This year's hurricane season will be here soon. The National Hurricane Center's (NHC) director, Ken Graham, shares what his team learned from 2020's record-breaking season, what changes are on the way, and how you and your family can get ready before you ever need to board up the windows.


What You Need To Know

  • This season will probably be more active than average

  • People should start preparing in the spring

  • Using the Greek alphabet caused confusion and distraction

  • The storm surge model got an upgrade that should give better surge forecasts

Check out meteorologist Justin Gehrts's full interview with Ken Graham in the video player above, or view the NHC director's individual answers below.

What the 2021 season may hold

Meteorologists expect this hurricane season to become more active than average. However, where storms end up matters – it only takes one hitting where you live to make it a bad season.

What you can do in the spring to prepare

Don't wait until a storm is coming. Use the time before the season starts to know what your threats are and what you'll do if a hurricane does approach, no matter if you live on the coast or farther inland.

Why no more Greek alphabet?

In both 2020 and 2005, the NHC ran out of names on its list and had to spill into the backup Greek alphabet.

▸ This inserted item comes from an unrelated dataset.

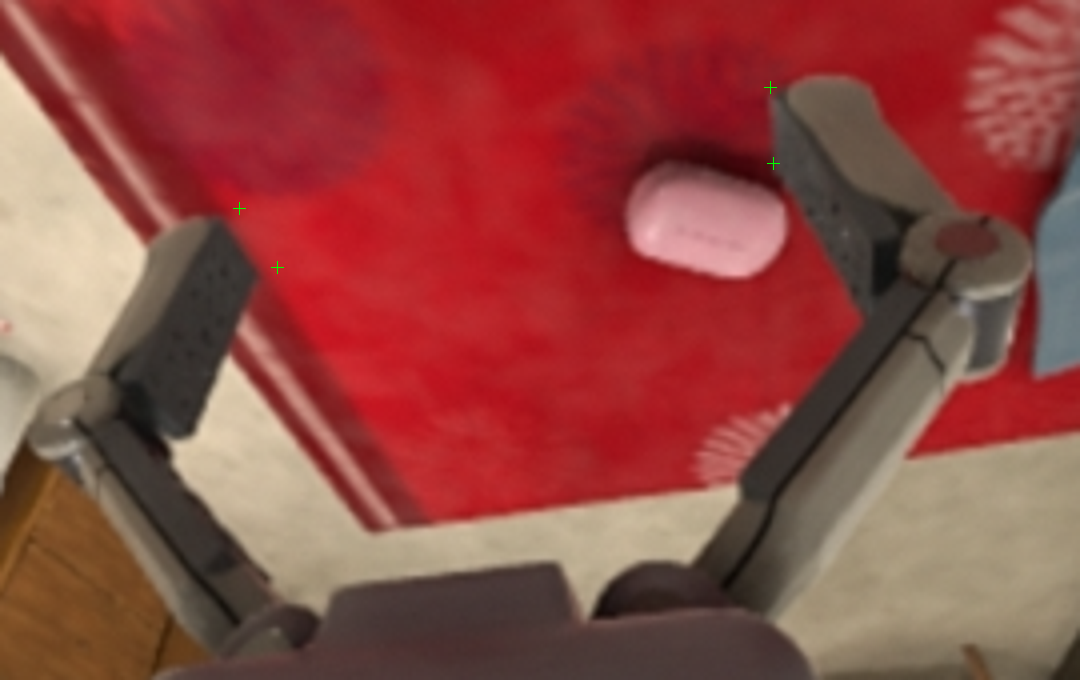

Unfortunately, the Greek alphabet caused confusion, which got in the way of people fully understanding the safety messages.

Going beyond just the meteorology

Social science research, including how people use information and why they make the decisions they do, is playing a bigger part in what the NHC says and does.

May 15 vs. June 1

The "official" start of the hurricane season is June 1, but the NHC will start issuing routine tropical advisories on May 15 this year. However, changing the start of the season to that same date isn't a simple decision.

Lessons learned in 2020

A pandemic on top of a record hurricane season obviously presented challenges. It put backup plans to the test, but they succeeded.

What's new in 2021

Graham is excited about the upgrade to the storm surge model, which should provide more accurate predictions of storm surge. Better forecasts will help with preparation and evacuation.